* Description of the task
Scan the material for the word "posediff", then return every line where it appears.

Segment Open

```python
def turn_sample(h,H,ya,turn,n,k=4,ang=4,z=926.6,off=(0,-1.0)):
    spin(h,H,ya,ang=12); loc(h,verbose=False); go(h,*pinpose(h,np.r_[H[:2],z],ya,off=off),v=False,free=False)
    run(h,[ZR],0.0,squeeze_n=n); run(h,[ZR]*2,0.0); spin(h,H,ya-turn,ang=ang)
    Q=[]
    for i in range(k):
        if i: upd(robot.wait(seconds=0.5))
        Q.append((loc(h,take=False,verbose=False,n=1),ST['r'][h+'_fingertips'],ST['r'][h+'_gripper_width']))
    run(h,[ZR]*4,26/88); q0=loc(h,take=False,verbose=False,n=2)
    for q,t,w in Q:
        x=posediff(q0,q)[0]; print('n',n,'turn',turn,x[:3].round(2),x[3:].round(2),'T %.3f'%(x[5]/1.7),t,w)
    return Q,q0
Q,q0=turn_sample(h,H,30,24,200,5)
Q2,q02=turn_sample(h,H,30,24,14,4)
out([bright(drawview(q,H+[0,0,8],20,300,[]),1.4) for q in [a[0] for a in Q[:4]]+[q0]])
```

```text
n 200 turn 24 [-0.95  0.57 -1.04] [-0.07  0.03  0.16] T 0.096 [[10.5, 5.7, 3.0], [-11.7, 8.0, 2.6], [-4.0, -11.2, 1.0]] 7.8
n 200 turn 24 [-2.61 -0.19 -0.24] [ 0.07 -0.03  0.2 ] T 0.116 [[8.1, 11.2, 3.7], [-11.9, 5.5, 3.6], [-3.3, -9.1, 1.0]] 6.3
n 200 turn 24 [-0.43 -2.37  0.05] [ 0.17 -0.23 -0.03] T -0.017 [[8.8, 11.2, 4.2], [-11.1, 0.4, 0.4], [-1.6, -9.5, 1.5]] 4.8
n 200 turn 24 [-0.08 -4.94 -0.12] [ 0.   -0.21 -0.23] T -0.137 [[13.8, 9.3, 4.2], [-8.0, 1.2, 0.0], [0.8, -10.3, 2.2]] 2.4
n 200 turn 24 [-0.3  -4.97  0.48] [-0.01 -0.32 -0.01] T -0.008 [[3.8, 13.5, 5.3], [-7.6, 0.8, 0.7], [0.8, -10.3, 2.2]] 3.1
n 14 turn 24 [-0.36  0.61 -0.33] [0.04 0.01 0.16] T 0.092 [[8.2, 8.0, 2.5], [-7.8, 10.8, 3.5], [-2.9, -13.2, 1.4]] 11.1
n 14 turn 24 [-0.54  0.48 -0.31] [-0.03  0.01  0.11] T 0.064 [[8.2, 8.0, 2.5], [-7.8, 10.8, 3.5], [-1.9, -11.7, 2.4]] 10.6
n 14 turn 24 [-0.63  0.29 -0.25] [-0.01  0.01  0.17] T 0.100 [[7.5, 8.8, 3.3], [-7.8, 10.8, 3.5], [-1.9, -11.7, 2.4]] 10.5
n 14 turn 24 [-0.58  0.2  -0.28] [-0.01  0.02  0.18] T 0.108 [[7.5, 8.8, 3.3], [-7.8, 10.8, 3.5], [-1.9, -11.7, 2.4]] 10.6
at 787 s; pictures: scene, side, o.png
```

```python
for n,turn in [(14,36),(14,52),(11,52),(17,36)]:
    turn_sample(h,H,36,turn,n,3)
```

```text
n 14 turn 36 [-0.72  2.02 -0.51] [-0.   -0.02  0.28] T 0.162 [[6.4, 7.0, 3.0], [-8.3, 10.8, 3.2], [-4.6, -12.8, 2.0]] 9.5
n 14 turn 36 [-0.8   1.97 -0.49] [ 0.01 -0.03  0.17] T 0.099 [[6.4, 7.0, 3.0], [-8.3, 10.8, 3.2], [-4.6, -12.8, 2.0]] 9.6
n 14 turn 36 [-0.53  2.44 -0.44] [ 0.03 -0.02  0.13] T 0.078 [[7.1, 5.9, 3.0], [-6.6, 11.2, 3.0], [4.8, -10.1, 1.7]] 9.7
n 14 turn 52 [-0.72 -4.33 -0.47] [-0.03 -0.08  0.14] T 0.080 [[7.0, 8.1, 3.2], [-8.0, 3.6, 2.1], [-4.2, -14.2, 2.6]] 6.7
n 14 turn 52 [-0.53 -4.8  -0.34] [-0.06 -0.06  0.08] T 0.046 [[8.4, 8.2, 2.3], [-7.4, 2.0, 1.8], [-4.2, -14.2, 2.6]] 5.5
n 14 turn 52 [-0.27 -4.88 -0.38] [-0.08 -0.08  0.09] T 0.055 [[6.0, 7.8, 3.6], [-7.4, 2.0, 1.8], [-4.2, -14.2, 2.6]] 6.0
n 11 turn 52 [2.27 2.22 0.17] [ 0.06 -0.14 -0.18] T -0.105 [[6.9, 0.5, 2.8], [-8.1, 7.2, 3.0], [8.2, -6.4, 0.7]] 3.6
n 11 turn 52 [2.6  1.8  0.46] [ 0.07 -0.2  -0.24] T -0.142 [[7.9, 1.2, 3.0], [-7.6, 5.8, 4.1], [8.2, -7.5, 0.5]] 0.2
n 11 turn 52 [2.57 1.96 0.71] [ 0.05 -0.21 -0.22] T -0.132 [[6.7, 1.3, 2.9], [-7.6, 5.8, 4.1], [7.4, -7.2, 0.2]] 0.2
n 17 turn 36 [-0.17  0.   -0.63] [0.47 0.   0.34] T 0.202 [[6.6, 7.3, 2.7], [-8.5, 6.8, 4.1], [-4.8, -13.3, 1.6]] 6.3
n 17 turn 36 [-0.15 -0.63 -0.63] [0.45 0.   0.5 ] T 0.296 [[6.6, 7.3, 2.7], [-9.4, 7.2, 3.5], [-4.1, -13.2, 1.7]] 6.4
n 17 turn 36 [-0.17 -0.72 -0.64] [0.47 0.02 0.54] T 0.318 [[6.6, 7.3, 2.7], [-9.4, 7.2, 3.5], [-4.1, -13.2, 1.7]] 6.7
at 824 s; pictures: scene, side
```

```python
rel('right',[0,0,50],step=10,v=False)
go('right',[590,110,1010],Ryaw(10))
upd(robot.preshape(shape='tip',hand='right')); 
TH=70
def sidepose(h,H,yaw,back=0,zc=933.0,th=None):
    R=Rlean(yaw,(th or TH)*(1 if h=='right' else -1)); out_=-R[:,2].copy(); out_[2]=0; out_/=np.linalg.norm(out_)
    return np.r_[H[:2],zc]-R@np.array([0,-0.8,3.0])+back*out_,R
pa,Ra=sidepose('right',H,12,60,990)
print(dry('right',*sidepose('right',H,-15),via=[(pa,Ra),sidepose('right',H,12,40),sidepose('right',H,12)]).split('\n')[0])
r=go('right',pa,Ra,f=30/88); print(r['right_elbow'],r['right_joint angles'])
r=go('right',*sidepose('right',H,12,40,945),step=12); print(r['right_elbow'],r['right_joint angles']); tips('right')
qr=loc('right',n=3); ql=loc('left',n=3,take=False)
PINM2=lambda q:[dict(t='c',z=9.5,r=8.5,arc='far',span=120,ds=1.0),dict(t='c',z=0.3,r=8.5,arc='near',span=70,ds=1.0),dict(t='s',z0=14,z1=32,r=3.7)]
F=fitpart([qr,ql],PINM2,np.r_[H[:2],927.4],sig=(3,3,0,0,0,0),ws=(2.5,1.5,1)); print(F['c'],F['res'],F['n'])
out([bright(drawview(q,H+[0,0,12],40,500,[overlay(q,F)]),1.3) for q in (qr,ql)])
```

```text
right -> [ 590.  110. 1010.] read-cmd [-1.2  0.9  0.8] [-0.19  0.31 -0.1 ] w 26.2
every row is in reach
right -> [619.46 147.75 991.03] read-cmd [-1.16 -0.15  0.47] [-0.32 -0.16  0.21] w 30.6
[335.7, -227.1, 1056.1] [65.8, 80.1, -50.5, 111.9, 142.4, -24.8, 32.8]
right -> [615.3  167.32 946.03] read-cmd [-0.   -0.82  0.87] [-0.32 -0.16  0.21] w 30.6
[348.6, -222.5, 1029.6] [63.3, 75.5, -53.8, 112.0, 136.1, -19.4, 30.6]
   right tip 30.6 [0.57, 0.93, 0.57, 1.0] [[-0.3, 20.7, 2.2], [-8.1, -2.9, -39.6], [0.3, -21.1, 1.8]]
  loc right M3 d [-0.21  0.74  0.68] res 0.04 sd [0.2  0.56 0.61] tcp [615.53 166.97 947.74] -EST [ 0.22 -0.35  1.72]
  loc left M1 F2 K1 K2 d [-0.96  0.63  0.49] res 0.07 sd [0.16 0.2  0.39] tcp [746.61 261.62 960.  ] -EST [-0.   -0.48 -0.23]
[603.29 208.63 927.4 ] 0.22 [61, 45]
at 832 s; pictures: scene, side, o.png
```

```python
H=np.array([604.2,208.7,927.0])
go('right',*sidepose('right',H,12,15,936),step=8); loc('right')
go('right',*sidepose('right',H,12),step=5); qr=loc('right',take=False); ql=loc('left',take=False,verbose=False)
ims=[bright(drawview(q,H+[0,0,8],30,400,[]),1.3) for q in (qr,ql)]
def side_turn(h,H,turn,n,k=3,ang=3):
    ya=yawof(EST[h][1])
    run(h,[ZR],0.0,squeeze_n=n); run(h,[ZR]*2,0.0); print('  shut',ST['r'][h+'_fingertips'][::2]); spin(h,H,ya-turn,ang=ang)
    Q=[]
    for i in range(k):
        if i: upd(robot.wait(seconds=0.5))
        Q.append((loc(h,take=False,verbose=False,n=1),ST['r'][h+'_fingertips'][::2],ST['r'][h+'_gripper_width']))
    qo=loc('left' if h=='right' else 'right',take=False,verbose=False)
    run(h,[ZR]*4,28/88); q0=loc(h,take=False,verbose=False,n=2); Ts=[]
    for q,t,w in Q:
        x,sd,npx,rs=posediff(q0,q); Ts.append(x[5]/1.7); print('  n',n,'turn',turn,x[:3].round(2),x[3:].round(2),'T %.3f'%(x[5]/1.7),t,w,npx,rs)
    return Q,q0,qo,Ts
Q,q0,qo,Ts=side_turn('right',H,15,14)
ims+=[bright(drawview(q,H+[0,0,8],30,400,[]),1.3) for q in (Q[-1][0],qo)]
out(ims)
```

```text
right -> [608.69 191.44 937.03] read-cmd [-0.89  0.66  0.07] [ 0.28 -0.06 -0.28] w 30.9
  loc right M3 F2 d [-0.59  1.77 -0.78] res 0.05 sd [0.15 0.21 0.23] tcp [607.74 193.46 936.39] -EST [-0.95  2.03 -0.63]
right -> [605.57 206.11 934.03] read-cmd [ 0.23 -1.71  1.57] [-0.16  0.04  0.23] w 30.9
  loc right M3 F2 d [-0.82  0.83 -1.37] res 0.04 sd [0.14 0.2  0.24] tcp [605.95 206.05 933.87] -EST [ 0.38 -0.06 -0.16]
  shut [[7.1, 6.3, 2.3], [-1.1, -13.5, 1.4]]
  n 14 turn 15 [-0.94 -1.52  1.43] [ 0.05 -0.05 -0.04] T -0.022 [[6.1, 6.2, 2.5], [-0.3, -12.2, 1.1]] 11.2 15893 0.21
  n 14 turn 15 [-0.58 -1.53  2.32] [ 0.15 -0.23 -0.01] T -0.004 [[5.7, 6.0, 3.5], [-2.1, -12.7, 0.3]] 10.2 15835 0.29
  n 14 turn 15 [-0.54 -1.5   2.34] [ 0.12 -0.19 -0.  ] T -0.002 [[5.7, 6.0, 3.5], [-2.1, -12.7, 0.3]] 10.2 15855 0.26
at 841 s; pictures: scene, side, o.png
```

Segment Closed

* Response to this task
        x=posediff(q0,q)[0]; print('n',n,'turn',turn,x[:3].round(2),x[3:].round(2),'T %.3f'%(x[5]/1.7),t,w)
        x,sd,npx,rs=posediff(q0,q); Ts.append(x[5]/1.7); print('  n',n,'turn',turn,x[:3].round(2),x[3:].round(2),'T %.3f'%(x[5]/1.7),t,w,npx,rs)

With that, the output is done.